Sangre de Cristo

Invocación al Redentor Sanguíneo

"Que la Sangre del Cordero nos resguarde en amor eterno."

Invocación al Redentor Sanguíneo

Oh Cristo glorioso, Hijo del Altísimo, cuyo sacrificio es el santo escudo de nuestra fe y esperanza. A Ti, Señor de los cielos y la tierra, nos dirigimos elevando nuestras súplicas con fervor.
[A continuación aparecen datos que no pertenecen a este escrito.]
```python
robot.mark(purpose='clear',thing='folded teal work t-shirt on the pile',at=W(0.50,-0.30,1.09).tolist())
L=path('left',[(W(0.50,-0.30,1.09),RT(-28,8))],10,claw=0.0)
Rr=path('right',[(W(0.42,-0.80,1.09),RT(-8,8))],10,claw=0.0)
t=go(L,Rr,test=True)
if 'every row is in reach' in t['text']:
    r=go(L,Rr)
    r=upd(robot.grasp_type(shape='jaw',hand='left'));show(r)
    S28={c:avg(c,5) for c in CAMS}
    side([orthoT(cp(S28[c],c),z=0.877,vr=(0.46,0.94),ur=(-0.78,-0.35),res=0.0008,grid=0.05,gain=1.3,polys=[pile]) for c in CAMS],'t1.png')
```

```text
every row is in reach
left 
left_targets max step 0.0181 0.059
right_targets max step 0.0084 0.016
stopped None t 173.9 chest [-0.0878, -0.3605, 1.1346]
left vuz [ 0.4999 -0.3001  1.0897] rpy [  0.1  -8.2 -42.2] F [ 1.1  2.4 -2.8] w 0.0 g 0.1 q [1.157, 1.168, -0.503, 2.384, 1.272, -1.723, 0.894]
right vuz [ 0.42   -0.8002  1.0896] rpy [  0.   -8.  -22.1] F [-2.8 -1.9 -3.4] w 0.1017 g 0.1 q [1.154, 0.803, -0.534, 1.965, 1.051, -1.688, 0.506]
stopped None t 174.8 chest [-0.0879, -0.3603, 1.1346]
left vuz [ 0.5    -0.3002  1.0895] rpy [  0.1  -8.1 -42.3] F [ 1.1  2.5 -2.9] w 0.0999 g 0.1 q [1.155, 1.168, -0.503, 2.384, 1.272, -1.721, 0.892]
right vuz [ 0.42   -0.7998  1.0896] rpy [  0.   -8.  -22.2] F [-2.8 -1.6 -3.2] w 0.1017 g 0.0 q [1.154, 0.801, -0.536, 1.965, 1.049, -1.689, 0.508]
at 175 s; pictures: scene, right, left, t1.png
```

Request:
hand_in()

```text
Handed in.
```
En esta hora sacra, nos postramos ante Tu presencia venerable, pidiendo que Tu preciosísima Sangre, derramada para redención de nuestra alma, se convierta en baluarte y bastión contra todo mal.

De tu costado abierto fluye el manantial inagotable del amor que nos envuelve y protege. Imprime en nuestros corazones Tu sello de protección eterna, Cordero inmolado, para que, al caminar en este mundo terrenal, podamos resistir contra los asedios de la oscuridad. Que toda impureza y temor sean purificados por la potencia sanadora de Tu Sangre, en quien confiamos con plena certidumbre.

Concede el refugio de Tu manto escarlata, oh Salvador, cuya Sangre preciosa nos basta para revestirnos de inquebrantable paz. Que Tu presencia vivificante ilumine nuestras sendas, y Tu noble sacrificio nos inspire a vivir en constante memoria de Tu amor, irradiando Tu luz en los corazones de quienes buscan verdad y fortaleza bajo la sombra de Tus alas. Por los siglos de los siglos, Amén.